Posted by: Mark Gimein on November 16, 2011 at 7:18 AM


The Occupation is dead. Long live the Occupation! Just before one o’clock this morning, less than 20 hours after Zuccotti Park was cleared by the New York City police, a bearded man in a yarmulke debated—civilly—with a younger man holding up a cardboard sign with a Martin Luther King quotation. The head of security for the now not-quite-occupation stood on the periphery chatting with a beat cop. A small circle of students sat on the ground, with one going so far as to lie down and rest her head on her pack. Camping is not permitted, resting seems to be fine.
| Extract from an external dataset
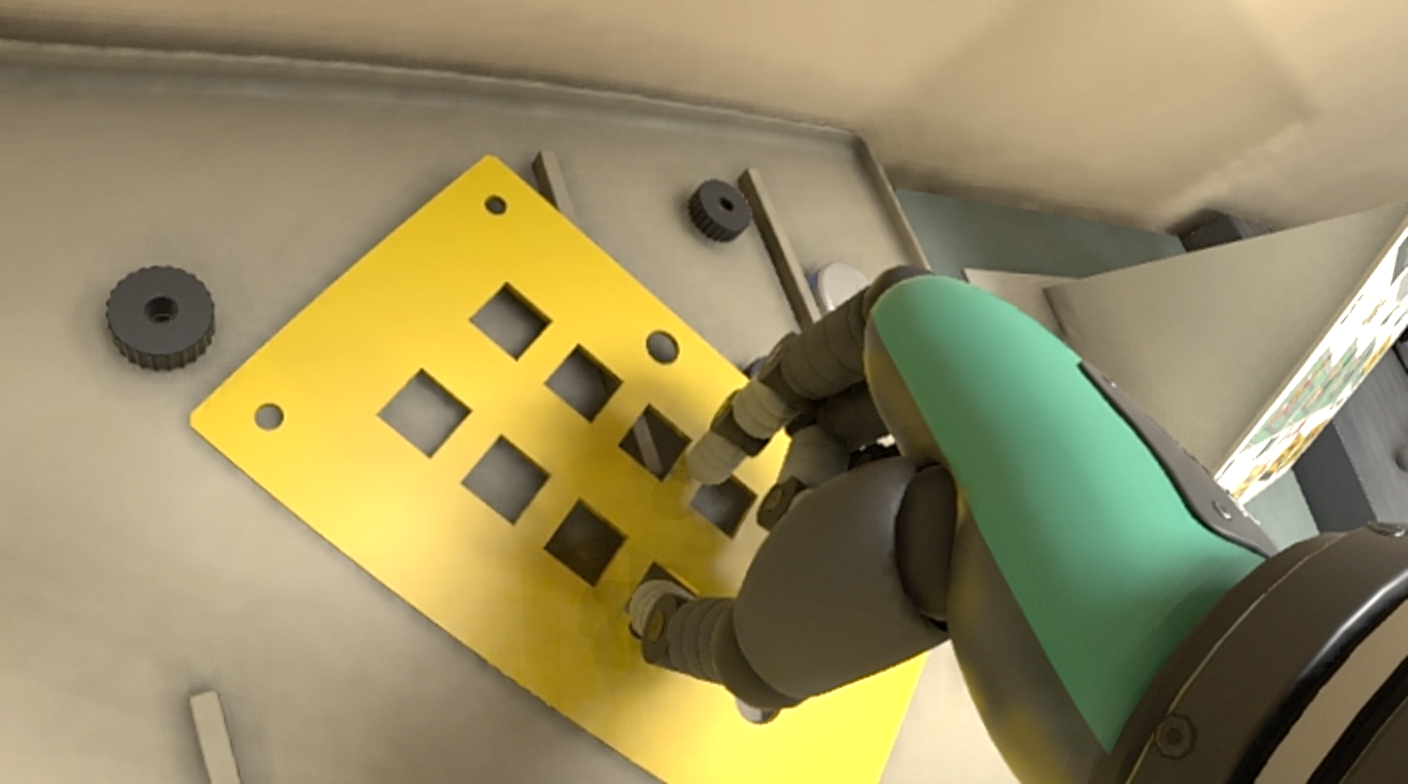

Though still ringed by police (minus the riot gear and scowls), the now famous one block square park is not a pacified no-man’s land. It actually recalls New York’s Washington Square Park before its renovation: a street carnival of skater kids, students, protesters, performers, and the occasional lunatics. With its bars of light recessed into the ground, and bright yellow foliage, the plaza itself—a dreary, empty place before the occupation—is an attractive place for a post-midnight stroll. The tents, generators and the rest are gone. The impromptu free speech zone is not.


Earlier in the evening, rumors flew that the park would be subject to an evening curfew. It is not. Though there has reportedly been some dispute about backpacks and bags, true to the city’s word, Zuccotti Park re-opened. This was the smart move for the city. The paradox of protests: once they really get going, they draw strength from the efforts to shut them down. In this way they can be like nightclubs, interesting mainly when someone is trying to keep you from getting in.

(Photographs: Mark Gimein)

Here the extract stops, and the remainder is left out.